Xiao Hui, Guo Fuxin, Qu Ang, Zhang Nan, Wei Shuhua, Han Qiman, Deng Xiuwen, Li Chunxiao, Wang Junjie, Jiang Ping
Department of Radiation Oncology, Peking University Third Hospital, Beijing, P.R.China.
Technol Cancer Res Treat. 2025 Jan-Dec;24:15330338251363694. doi: 10.1177/15330338251363694. Epub 2025 Aug 6.
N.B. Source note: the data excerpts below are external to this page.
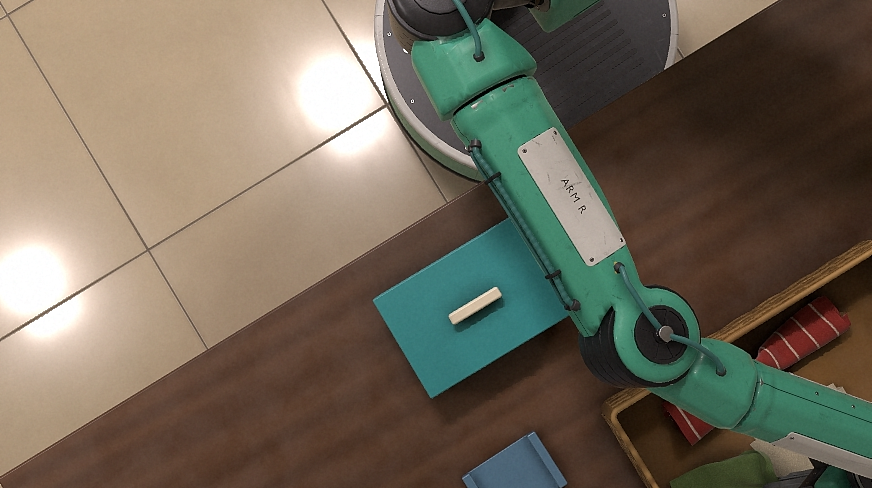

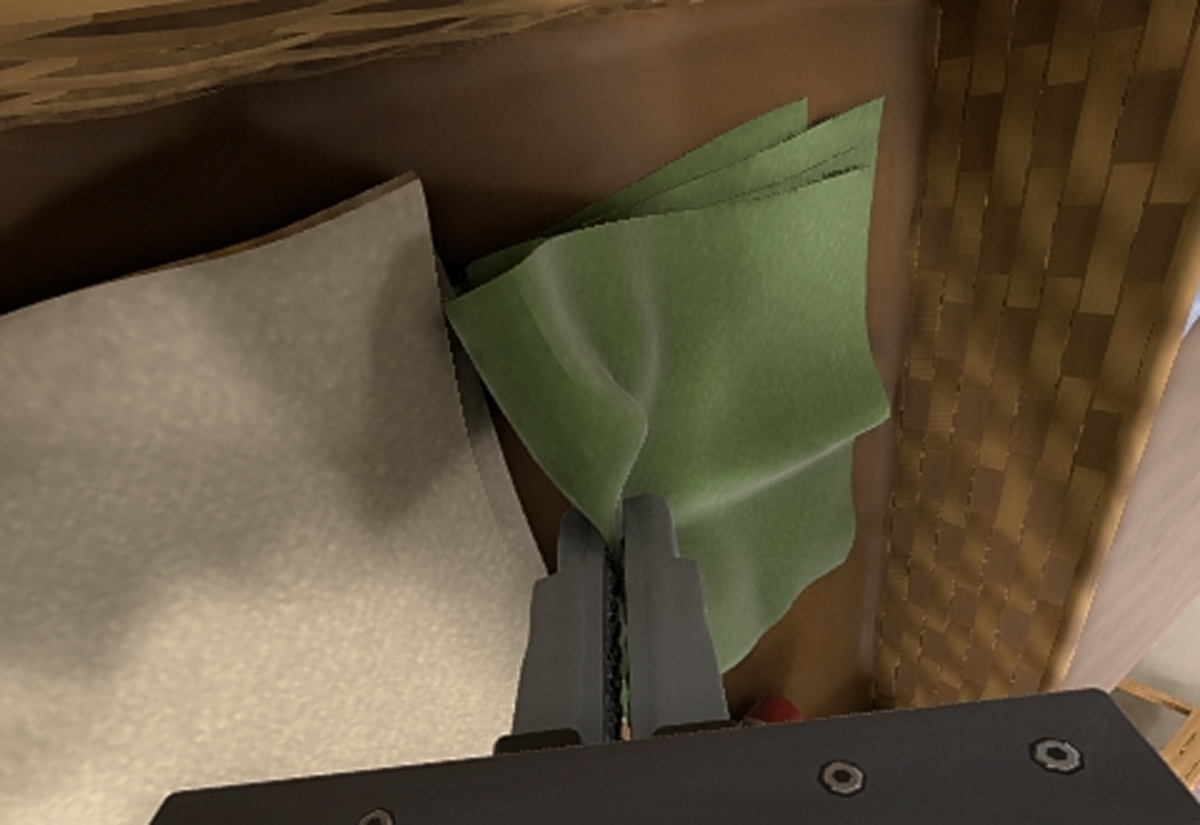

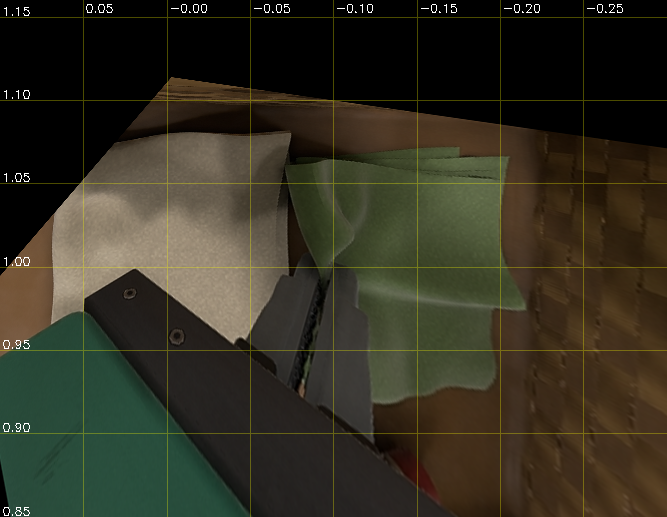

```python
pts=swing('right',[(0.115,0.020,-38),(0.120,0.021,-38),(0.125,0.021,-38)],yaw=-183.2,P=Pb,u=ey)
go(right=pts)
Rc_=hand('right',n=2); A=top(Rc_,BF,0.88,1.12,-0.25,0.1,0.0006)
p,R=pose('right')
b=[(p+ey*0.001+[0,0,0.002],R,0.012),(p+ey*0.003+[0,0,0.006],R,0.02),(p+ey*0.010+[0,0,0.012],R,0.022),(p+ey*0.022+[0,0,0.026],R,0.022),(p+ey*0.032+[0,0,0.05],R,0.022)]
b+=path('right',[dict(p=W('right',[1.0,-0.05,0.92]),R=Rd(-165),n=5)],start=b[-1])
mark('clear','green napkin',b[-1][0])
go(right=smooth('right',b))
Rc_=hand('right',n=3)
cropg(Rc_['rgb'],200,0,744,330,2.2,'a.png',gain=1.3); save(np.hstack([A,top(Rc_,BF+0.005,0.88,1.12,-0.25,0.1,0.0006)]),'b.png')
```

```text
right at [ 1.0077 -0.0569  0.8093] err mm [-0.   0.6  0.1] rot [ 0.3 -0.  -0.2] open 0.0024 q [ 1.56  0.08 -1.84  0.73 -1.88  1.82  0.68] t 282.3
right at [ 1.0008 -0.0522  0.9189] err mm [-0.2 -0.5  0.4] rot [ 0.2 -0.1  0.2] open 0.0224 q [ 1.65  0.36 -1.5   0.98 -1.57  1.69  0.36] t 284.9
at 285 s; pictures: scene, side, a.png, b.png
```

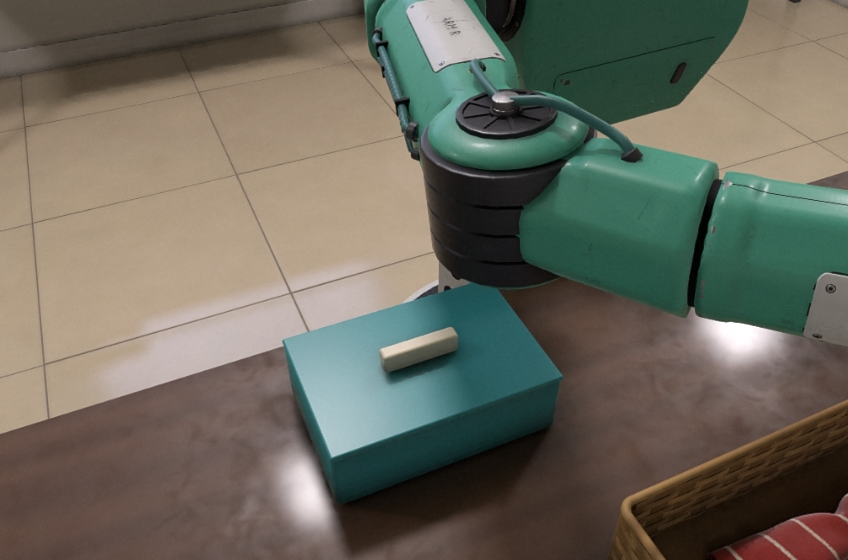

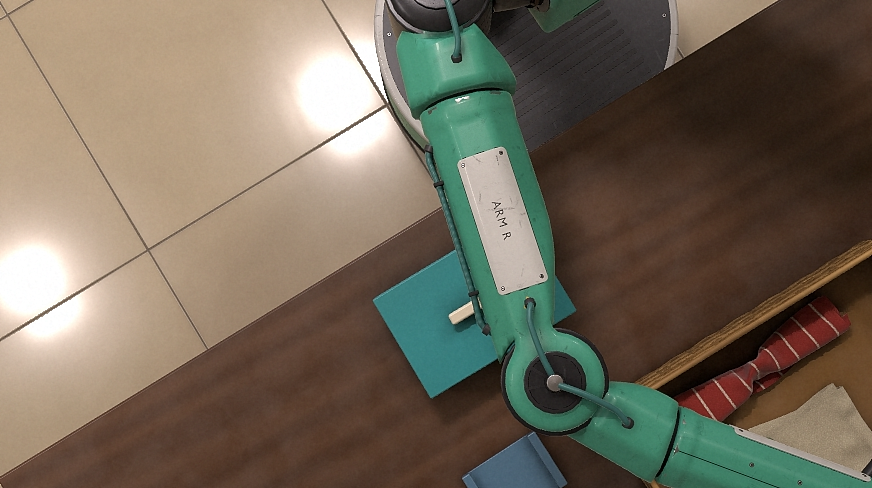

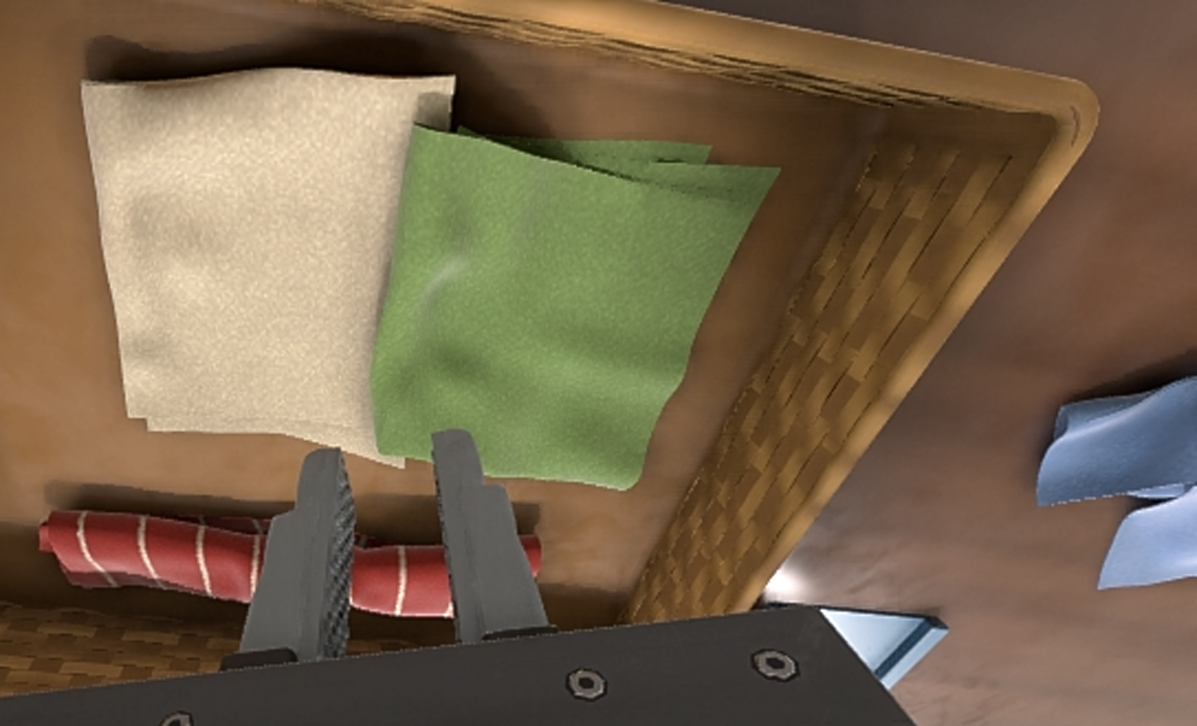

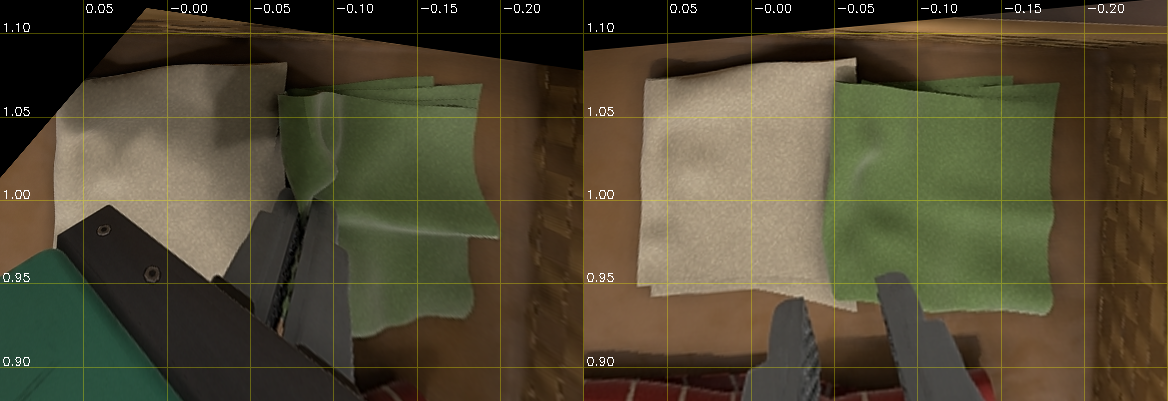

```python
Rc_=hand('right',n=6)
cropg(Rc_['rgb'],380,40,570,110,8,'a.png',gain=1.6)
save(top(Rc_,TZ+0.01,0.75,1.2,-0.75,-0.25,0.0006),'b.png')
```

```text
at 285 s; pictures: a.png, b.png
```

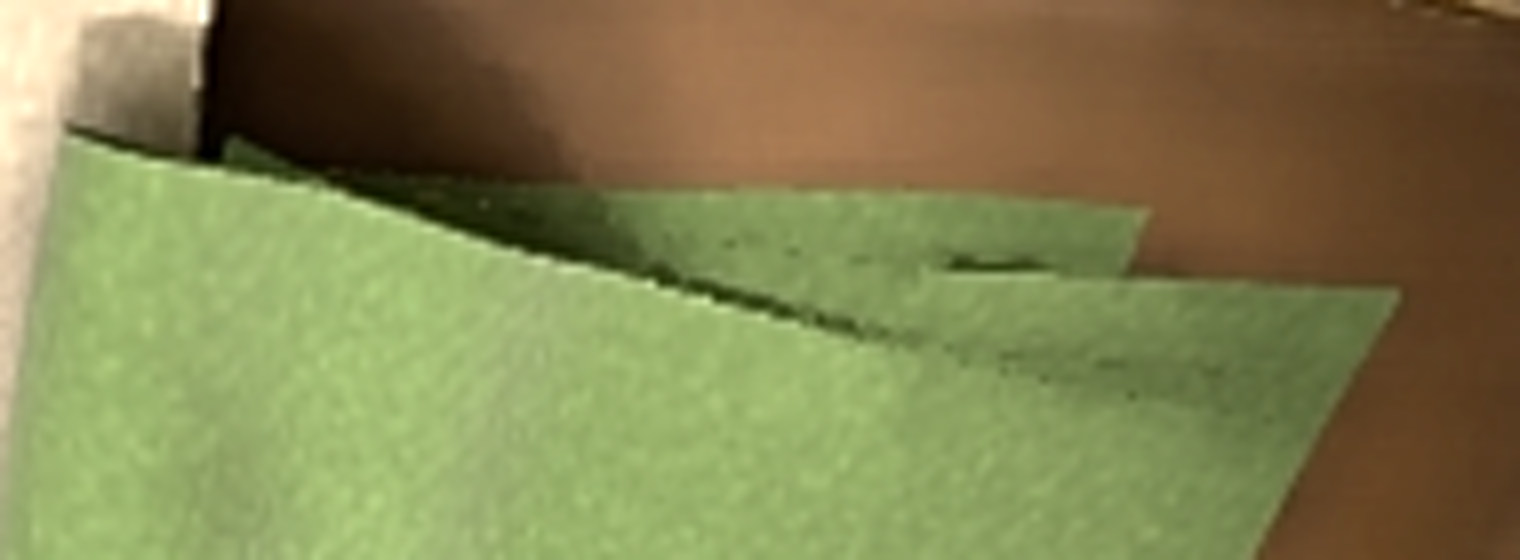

ObjectiveThis study evaluated the clinical efficacy and safety of simultaneous integrated boost (SIB) followed by selective sequential boost radiotherapy (RT) in patients with spinal metastases (SM) and explored the protocol's potential for dosimetric optimization.MethodsIn this retrospective study, 34 consecutive patients with SM underwent SIB followed by selective sequential boost RT at Peking University Third Hospital between July 2021 and December 2024. Prescribed doses were 30 Gy in 10 fractions to the planning target volume (PTV), with dose escalation to the boost planning target volume (PTV_boost) of either 40 Gy in 10 fractions or 48 Gy in 12 fractions. The primary endpoints included pain relief (Numerical Rating Scale), neurological improvement (Frankel Grade), and adverse events (RTOG/EORTC criteria). Secondary endpoints comprised local control rate (LCR), evaluated by MRI or CT, and cancer-specific survival (CSS).ResultsThe median follow-up was 9.9 months (range: 3.4-44.3 months), and 26 of 34 patients reported pain before treatment; of these, 84.6% (22/26) experienced pain relief (30.8% complete, 53.8% partial). Neurological function improved in 72.7% (16/22) of affected patients, with complete improvement in 27.3% and partial improvement in 45.5%. The majority of adverse events were grade 1-2 and resolved following appropriate symptomatic management. Kaplan-Meier analysis showed LCRs of 97.1%, 90.2%, 90.2%, and 90.2% at 3, 6, 12, and 24 months, respectively, and CSS rates of 97.0%, 97.0%, 87.0%, and 56.8% at the corresponding intervals.ConclusionsIndividualized dose-escalation RT may be a promising treatment for SM, potentially delivering significant pain relief, neurological recovery, and durable local tumor control, all while maintaining strict dosimetric constraints for organs at risk. Further prospective multicenter trials are essential to validate its safety and efficacy.
目的
本研究评估同步整合加量(SIB)序贯选择性分次加量放疗(RT)治疗脊柱转移瘤(SM)患者的临床疗效和安全性,并探讨该方案在剂量优化方面的潜力。
方法
在这项回顾性研究中,2021年7月至2024年12月期间,34例连续的SM患者在北京大学第三医院接受了SIB序贯选择性分次加量RT。计划靶体积(PTV)的处方剂量为30 Gy,分10次给予,加量计划靶体积(PTV_boost)的剂量递增至40 Gy,分10次或48 Gy,分12次。主要终点包括疼痛缓解(数字评分量表)、神经功能改善(Frankel分级)和不良事件(RTOG/EORTC标准)。次要终点包括通过MRI或CT评估的局部控制率(LCR)和癌症特异性生存率(CSS)。
结果
中位随访时间为9.9个月(范围:3.4 - 44.3个月),34例患者中有26例在治疗前报告有疼痛;其中,84.6%(22/26)的患者疼痛缓解(完全缓解30.8%,部分缓解53.8%)。72.7%(16/22)的受影响患者神经功能得到改善,其中完全改善27.3%,部分改善45.5%。大多数不良事件为1 - 2级,经适当的对症处理后缓解。Kaplan-Meier分析显示,3、6、12和24个月时的LCR分别为97.1%、90.2%、90.2%和90.2%,相应时间间隔的CSS率分别为97.0%、97.0%、87.0%和56.8%。
结论
个体化剂量递增RT可能是一种有前景的SM治疗方法,有可能显著缓解疼痛、促进神经功能恢复并实现持久的局部肿瘤控制,同时对危及器官保持严格的剂量限制。进一步的前瞻性多中心试验对于验证其安全性和有效性至关重要。